Seul le bruit des moteurs au loin venait briser ce silence des rues calmes. L'atmosphère chaude, bercée par un léger courant d'air frais, rendait l'attente presque agréable.
Mais on devait à tout prix rejoindre notre quartier général, et le plus rapidement possible était le mieux.
Alors que je restais plongé dans mes pensées, Sarah me rejoignait au niveau de la fenêtre.
— Tout va bien, tu as besoin de quelque chose ? questionnai-je, le regard fixé sur la ruelle en contrebas.
— Non, tout va bien merci, je suis prête pour quand on reprendra la route. Et toi, ça va ?
— Je ne sais pas. Je repensais à ce matin.
Sarah s'adossa contre le mur proche de la fenêtre.
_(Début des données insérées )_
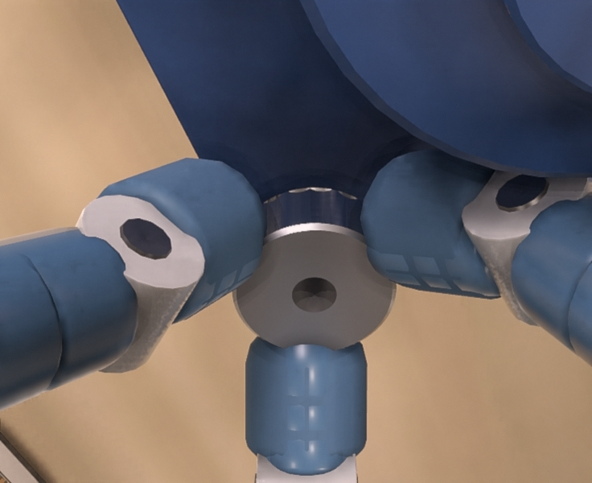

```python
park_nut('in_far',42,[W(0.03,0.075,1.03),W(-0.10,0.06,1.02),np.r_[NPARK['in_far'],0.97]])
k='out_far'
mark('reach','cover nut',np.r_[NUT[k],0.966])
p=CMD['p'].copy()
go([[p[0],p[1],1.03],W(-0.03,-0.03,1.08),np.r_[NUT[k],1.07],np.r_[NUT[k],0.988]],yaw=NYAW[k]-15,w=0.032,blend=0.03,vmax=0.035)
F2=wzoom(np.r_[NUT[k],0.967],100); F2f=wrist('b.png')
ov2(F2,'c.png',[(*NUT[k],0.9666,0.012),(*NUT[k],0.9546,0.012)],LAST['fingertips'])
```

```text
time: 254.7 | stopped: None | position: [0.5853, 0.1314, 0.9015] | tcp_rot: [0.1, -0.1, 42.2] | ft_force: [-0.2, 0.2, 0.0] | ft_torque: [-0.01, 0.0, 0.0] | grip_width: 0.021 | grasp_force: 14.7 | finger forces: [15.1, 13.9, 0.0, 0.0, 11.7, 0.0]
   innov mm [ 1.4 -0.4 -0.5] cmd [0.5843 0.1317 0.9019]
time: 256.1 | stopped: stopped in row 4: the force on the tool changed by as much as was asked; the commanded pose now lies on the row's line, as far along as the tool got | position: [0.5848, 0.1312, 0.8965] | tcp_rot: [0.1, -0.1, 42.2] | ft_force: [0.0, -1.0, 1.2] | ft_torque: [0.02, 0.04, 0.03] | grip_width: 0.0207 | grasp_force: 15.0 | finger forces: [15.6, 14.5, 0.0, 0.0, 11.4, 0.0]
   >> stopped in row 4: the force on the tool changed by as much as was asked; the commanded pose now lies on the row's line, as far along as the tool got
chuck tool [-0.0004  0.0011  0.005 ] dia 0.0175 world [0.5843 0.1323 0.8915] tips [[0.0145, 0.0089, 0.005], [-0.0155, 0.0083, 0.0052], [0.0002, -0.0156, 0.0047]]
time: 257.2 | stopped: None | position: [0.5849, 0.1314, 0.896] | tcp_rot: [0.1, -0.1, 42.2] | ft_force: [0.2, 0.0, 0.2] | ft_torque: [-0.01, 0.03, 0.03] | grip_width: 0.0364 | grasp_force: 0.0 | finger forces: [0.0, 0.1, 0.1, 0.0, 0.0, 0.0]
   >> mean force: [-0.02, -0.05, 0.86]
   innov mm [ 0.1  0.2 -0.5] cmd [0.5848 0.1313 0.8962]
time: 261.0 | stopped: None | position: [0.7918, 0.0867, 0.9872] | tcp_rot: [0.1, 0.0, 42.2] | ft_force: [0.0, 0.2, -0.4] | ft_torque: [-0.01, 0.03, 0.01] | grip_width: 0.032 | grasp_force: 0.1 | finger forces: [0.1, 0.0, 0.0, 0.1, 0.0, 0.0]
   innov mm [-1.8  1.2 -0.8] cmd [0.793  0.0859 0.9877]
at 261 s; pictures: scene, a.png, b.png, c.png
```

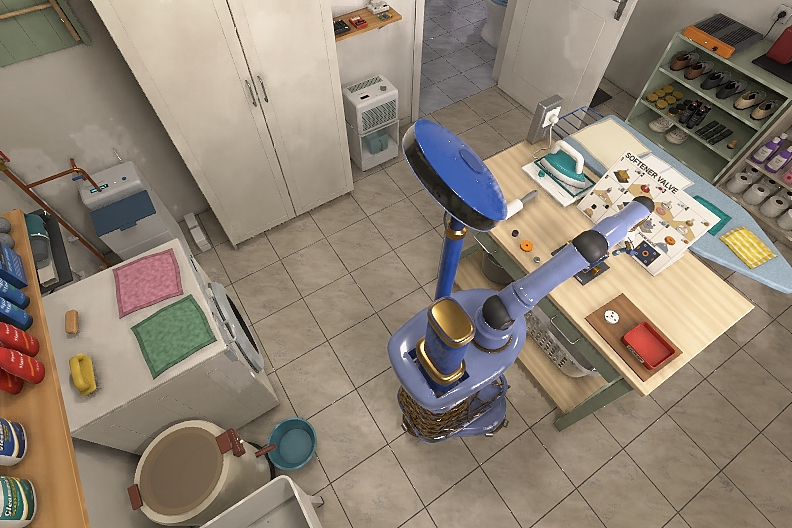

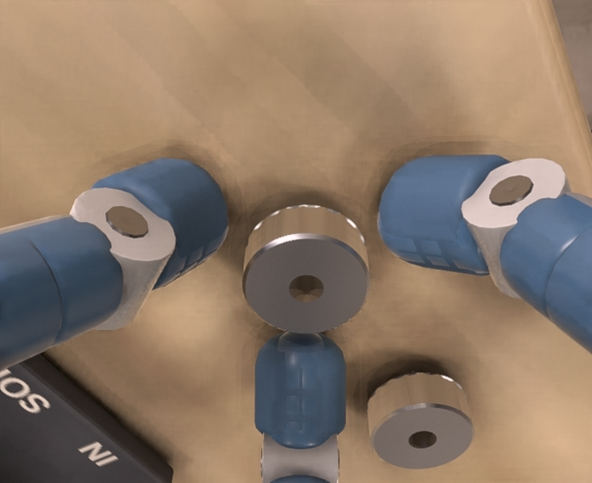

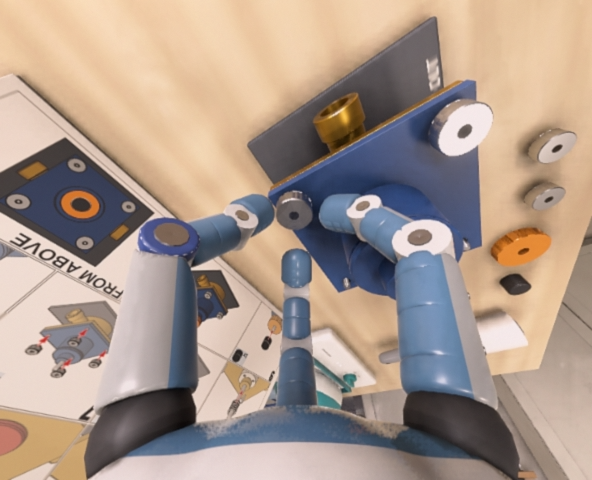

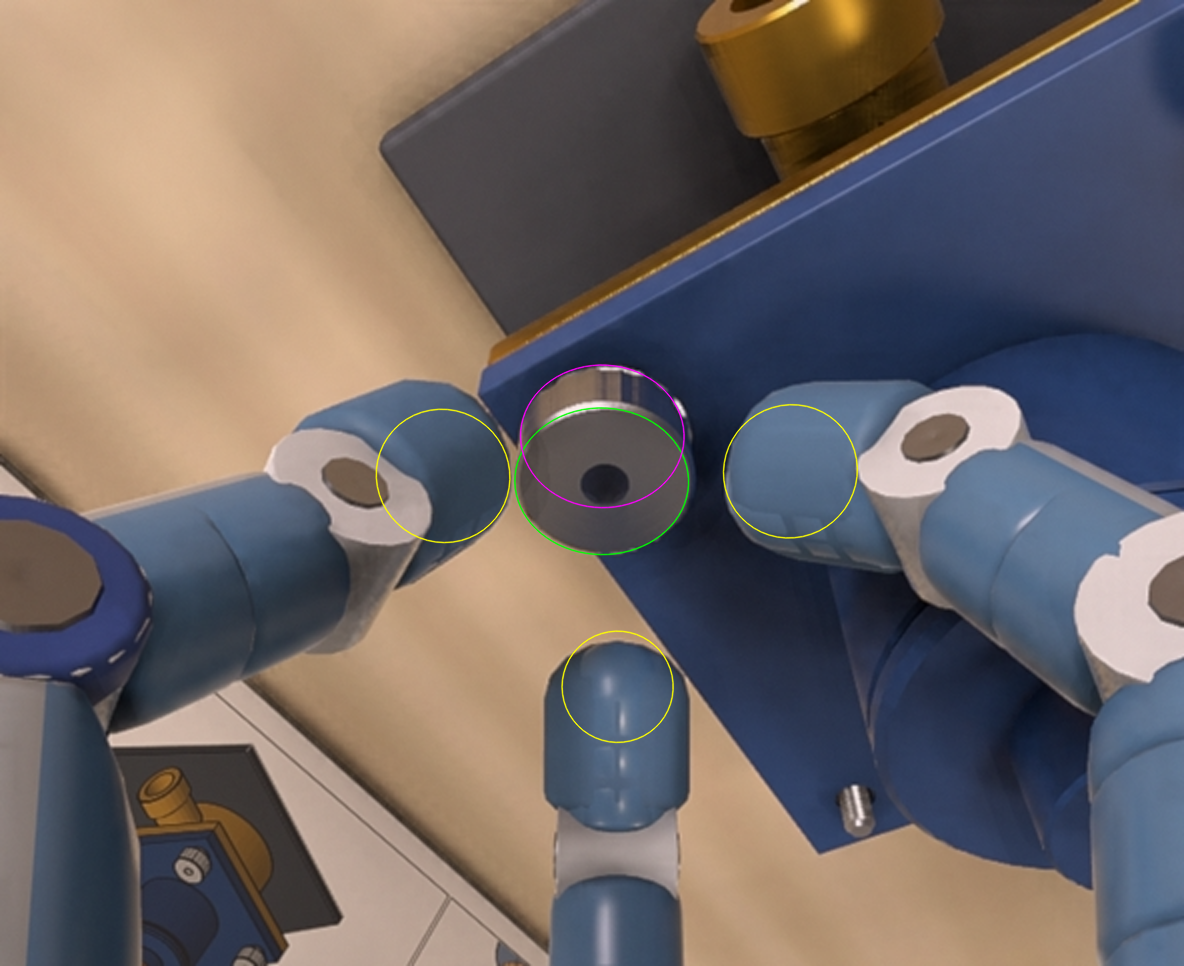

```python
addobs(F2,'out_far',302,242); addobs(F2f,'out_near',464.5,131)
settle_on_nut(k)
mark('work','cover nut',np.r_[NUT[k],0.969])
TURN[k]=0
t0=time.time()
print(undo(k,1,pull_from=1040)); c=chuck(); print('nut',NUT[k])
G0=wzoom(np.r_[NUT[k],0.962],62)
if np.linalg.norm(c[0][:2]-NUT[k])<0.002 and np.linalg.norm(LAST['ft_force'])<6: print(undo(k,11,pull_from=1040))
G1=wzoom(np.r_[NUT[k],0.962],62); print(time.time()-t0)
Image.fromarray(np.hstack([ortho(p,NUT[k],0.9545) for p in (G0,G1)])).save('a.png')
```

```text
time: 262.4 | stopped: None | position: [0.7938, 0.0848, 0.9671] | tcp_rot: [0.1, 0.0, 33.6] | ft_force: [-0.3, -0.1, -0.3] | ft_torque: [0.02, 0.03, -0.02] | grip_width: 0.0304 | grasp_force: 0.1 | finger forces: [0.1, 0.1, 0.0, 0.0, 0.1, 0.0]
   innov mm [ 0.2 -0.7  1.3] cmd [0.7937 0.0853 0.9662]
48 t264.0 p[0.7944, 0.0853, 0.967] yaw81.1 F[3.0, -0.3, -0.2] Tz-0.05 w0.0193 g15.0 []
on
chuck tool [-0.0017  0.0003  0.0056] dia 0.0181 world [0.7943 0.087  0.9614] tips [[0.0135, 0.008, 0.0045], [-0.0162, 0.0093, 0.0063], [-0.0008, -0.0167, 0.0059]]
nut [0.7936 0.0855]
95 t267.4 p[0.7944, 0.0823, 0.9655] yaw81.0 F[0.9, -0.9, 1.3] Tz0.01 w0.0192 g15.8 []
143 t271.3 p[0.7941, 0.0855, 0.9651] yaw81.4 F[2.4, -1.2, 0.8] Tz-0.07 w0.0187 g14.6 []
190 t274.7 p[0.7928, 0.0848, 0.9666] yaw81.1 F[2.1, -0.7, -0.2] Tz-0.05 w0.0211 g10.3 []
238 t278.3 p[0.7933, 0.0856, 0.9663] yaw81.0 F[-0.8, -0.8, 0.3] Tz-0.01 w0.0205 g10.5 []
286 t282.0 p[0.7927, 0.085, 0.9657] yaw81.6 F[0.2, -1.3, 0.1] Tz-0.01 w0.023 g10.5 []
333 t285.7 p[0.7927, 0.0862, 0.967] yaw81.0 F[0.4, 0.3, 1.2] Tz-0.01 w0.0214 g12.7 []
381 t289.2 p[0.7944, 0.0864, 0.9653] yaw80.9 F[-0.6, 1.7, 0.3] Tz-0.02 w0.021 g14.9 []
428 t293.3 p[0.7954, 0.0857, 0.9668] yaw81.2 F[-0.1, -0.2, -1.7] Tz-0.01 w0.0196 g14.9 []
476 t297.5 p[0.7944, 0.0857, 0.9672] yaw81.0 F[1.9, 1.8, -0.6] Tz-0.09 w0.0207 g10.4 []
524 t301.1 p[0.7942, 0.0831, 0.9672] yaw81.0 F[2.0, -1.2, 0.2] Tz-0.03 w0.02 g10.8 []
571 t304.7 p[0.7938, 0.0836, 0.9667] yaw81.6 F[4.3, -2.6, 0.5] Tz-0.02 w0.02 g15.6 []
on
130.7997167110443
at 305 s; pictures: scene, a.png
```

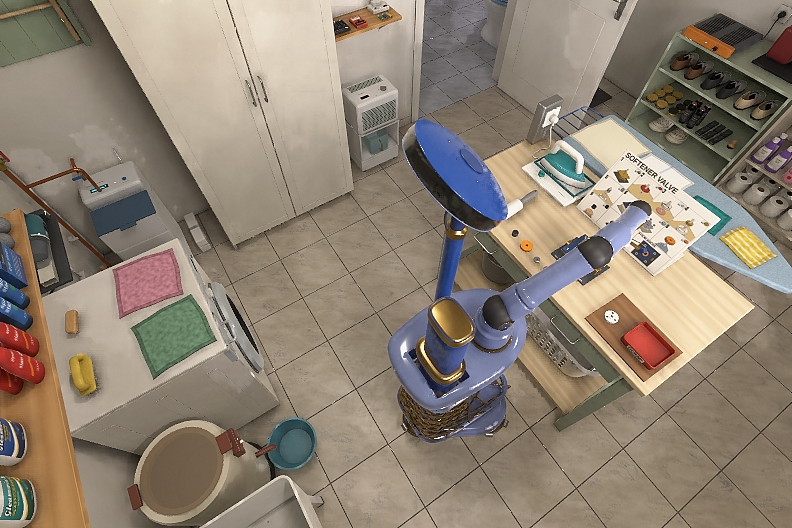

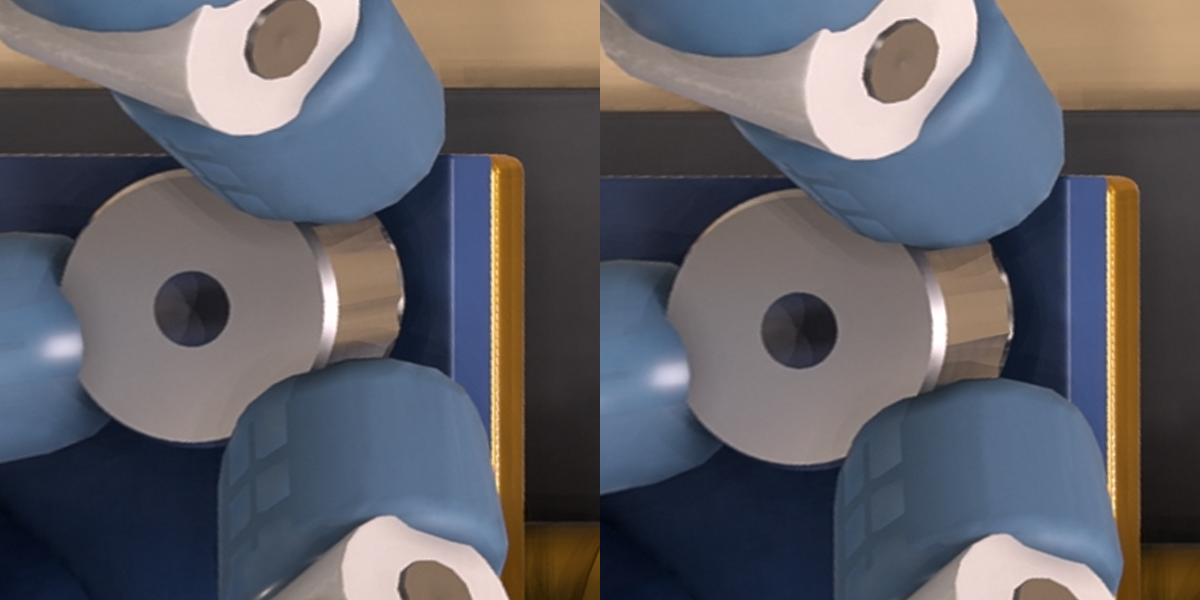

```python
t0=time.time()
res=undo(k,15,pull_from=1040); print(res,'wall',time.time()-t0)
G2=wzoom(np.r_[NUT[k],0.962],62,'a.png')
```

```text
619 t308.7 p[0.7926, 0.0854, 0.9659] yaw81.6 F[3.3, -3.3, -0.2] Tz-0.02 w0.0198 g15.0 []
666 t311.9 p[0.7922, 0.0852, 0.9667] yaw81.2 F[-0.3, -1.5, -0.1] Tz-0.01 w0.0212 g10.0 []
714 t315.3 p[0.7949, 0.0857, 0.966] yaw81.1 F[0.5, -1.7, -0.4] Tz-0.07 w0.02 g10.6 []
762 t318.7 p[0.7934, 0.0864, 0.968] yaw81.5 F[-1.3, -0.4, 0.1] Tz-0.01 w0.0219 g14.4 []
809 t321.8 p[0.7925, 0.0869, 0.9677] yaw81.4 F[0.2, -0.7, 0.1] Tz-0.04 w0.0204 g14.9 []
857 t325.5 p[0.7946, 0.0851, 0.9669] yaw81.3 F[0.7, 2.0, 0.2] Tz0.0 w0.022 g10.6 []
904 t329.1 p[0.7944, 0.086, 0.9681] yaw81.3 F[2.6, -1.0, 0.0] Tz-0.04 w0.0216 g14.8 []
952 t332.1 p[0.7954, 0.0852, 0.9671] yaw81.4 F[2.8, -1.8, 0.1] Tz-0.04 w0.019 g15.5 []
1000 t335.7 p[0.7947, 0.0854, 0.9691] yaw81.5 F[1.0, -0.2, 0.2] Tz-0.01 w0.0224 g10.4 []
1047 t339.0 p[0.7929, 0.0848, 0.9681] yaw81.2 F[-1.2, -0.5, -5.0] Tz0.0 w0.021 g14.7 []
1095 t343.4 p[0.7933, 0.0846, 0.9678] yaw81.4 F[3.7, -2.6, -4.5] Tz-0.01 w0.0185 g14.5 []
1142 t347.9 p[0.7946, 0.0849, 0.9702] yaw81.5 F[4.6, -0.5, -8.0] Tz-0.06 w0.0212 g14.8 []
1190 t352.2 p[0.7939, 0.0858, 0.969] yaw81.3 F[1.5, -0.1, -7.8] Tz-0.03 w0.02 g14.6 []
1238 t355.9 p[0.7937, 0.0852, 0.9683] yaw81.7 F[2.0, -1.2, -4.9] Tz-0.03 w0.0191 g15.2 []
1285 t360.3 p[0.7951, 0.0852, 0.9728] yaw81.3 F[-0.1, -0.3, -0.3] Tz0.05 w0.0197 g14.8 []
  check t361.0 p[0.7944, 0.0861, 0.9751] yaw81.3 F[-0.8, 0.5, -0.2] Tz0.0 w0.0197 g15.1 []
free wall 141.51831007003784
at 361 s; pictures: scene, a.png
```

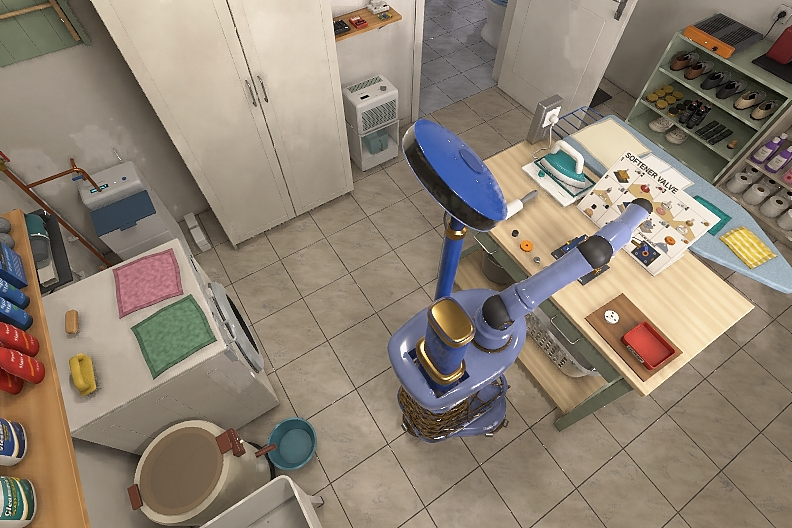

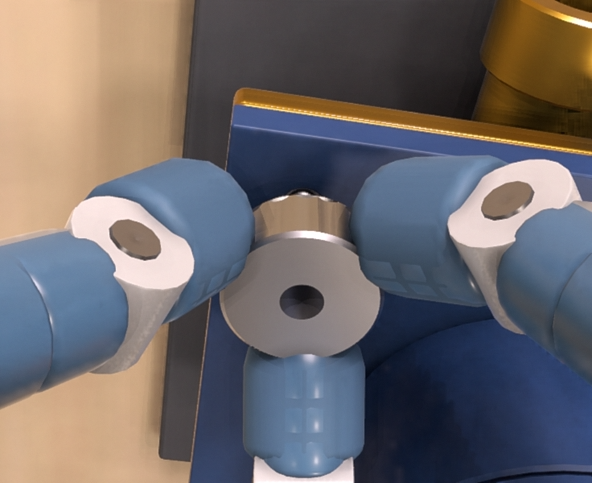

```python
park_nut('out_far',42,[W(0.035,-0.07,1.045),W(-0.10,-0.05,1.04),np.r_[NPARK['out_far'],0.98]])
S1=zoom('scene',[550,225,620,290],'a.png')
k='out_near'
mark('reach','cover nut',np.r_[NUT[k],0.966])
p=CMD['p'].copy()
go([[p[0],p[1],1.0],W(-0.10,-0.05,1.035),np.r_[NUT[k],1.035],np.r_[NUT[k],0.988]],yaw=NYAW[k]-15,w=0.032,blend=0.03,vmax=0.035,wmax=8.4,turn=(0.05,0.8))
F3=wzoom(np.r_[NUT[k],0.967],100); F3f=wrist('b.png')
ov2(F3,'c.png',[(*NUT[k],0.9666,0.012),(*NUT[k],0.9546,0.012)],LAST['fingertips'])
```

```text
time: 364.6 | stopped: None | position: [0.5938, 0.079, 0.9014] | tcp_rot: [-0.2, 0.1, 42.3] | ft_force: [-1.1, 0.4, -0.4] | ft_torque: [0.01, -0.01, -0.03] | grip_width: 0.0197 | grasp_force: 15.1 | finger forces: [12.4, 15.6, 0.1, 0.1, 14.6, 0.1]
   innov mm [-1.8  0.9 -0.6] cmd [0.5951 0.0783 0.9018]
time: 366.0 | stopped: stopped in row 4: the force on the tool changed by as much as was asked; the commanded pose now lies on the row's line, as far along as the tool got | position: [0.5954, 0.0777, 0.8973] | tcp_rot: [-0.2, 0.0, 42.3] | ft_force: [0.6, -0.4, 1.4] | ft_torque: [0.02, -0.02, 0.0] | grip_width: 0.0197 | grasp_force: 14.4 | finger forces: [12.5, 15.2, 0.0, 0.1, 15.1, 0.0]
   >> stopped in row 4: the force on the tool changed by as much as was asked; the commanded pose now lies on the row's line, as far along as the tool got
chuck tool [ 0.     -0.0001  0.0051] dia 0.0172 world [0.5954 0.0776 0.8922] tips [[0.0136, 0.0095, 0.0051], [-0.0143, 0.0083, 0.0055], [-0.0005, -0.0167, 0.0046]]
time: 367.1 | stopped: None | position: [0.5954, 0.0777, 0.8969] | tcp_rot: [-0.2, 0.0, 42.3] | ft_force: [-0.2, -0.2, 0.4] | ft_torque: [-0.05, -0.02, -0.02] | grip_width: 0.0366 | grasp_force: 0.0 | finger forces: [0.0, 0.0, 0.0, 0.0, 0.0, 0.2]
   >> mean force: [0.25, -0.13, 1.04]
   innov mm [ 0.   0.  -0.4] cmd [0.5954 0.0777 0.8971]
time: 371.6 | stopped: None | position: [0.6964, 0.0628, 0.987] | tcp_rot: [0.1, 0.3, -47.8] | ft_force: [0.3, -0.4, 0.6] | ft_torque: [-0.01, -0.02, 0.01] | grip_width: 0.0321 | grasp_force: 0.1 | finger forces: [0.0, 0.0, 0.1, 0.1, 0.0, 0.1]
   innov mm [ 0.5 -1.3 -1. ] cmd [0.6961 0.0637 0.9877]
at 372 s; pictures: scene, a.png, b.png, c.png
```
— Ouais on l'a échappé belle et j'espère que les autres vont bien.
Je ne pouvais m'empêcher de me remémorer l'assaut de ce matin.
— Ils savaient que l'on était là.
Sarah se tourna vers moi, le regard interrogatif.
— Il ne nous aurait jamais retrouvés aussi vite s'ils fouillaient chaque bâtiment pièce par pièce comme ils l'ont fait. Donc, ils savaient que l'on était là.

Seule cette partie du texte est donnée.